We got dropped of at the wrong place in Parrys while searching for the infamous Burma Bazaar. This happens often when the communication lines between you and the auto rickshaw driver are not up to the mark. We walked past a large vegetable market where greens and tubers were spread out like a feast right on the road and plump orange marigolds were crammed in huge baskets. The cloying fragrance of jasmine clung to our nostrils. The vendors were busy wooing the customers by yelling out their goods and prices. Since I am not an expert on vegetables all I can say is that they looked colourful and good.
It was almost dark as we got out of the hustle and bustle of the vegetable market. Parrys was sparkling with a million lights. We finally found the Burma Bazaar with its cubicle sized shops laid out along the road. This is the place to go for some cheap thrills: foreign goods, movie CDs, DVDs and sports gear are all sold here.
Most of the stuff appeared to be fakes but you can get a good collection of pirated DVDs of old, new and rare world movies including classics. It's easy to get international perfumes, soaps etc at amazing prices but you have to sift through everything to find good things. It was quite a long walk from one end to another and it was time to go.
Although there seemed to be no dearth of good quality stuff, Chennai also has these tiny nooks with unexpected treasures. There was a man selling bags right on the road near the Chennai central. They were beautiful with colourful prints and dirt cheap. Although there is no guarantee on the quality they were quite stylish. We bought a large one to fill in all the stuff that we bought over two days. I am surprised that we were able to stuff all the products of our shopping spree in it.
While on the way back home we complained about all the places which we didn't visit and those which we didn't see enough off. But we did manage to soak up a bit of Chennai... except for those squalid corners and revolting piles of garbage in dark lanes. As for all the complaints on not seeing enough, they are a superb excuse for coming back!

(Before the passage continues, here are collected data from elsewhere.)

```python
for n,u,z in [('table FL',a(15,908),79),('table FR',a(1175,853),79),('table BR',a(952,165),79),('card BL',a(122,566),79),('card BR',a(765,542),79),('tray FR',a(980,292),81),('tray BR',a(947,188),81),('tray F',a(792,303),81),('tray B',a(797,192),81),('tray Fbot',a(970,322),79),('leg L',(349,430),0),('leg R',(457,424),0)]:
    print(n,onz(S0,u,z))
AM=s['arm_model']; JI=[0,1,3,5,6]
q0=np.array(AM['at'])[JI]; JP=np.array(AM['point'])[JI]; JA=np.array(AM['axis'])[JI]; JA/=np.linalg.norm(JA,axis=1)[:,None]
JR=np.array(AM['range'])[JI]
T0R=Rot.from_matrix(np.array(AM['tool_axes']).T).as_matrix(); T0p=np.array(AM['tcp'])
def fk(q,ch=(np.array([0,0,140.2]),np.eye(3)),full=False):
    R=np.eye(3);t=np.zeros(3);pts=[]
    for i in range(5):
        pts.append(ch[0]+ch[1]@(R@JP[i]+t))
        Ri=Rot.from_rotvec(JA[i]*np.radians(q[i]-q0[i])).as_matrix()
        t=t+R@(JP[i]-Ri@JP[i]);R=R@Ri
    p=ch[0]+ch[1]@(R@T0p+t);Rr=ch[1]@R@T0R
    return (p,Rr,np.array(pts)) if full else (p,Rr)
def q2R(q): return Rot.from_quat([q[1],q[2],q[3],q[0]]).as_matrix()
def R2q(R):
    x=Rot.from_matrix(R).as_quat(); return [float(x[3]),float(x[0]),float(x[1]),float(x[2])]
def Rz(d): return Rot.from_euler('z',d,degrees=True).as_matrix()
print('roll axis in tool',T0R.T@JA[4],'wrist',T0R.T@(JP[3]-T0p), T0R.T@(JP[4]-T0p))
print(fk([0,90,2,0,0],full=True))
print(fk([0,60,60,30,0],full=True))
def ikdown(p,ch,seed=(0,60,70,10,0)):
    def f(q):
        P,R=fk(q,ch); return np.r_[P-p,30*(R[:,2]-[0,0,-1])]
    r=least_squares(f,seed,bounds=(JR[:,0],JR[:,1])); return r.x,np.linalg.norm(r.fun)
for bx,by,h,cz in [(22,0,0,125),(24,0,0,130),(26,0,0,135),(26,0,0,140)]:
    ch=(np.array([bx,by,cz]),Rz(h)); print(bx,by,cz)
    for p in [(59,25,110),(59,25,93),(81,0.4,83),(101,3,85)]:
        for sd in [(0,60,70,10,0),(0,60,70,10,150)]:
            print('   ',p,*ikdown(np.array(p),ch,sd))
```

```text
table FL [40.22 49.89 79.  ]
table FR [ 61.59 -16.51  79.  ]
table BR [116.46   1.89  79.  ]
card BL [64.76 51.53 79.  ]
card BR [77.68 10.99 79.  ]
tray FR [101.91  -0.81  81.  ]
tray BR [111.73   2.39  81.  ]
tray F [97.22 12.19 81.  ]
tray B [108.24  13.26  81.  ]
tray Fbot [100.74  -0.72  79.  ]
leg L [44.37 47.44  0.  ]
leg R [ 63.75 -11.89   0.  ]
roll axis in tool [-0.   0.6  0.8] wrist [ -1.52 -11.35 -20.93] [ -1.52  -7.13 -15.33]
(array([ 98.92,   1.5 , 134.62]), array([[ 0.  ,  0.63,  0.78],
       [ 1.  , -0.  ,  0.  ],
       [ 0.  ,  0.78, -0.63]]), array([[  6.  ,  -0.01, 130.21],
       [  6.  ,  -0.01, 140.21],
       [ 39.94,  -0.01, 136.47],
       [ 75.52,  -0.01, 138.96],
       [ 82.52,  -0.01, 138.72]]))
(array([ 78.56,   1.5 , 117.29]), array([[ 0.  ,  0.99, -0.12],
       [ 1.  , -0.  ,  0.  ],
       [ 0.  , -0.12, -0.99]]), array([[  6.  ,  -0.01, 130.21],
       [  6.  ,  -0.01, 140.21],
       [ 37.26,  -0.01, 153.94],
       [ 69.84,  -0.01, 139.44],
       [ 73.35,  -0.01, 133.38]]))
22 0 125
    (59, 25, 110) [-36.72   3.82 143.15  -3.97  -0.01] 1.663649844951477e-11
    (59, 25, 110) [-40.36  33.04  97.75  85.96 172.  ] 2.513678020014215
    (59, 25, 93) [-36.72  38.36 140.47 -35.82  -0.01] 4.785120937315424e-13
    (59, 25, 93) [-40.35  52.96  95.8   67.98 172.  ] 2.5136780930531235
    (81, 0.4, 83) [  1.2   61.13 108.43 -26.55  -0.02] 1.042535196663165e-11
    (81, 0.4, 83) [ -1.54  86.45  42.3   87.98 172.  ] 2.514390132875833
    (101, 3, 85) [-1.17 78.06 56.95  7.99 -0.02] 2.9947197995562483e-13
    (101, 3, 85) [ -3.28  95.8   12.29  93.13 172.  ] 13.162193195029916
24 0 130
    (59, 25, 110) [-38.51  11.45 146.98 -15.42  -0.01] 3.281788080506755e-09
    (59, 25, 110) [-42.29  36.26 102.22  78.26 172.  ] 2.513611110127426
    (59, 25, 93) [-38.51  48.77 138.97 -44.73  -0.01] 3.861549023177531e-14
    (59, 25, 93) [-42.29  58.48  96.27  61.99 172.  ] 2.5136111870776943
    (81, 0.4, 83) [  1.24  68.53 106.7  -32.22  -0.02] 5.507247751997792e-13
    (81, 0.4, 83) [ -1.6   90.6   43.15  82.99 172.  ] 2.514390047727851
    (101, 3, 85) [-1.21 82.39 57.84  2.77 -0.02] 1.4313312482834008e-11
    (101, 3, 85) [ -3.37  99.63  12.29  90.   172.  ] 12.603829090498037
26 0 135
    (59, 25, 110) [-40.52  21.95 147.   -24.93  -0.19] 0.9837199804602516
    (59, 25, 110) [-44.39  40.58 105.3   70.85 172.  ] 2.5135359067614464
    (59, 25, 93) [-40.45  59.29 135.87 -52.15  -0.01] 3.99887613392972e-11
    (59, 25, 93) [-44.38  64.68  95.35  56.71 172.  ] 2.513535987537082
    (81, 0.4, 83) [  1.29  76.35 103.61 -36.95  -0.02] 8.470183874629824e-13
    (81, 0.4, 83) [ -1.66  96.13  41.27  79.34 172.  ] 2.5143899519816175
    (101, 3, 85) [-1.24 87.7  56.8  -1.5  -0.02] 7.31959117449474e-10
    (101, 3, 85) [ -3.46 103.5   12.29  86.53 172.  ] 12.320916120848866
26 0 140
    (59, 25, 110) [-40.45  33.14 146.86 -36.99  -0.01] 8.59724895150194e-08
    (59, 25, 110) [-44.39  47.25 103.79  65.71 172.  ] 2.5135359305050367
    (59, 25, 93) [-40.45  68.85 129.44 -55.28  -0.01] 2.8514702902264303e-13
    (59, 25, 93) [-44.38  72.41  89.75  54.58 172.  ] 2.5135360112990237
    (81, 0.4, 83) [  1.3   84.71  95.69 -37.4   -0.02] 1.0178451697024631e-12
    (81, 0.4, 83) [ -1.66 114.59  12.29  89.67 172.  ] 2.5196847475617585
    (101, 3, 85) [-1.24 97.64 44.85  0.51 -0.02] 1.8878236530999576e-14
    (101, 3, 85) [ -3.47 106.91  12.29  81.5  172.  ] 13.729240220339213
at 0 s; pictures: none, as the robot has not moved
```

If you have two or three days at your disposal while in Chennai, make sure you visit Mahabalipuram just 60 km away from the city. The seaside archaeological site offers a grand show of old temples and the rock cut relief. You can also visit the St Thomas Mount to see the beautiful church and the cave where the apostle attained martyrdom.
Chennai has a sweltering summer in April and May, and in July and August it will be raining. So the best time to visit the city would be the months of December, January and February before it gets too hot.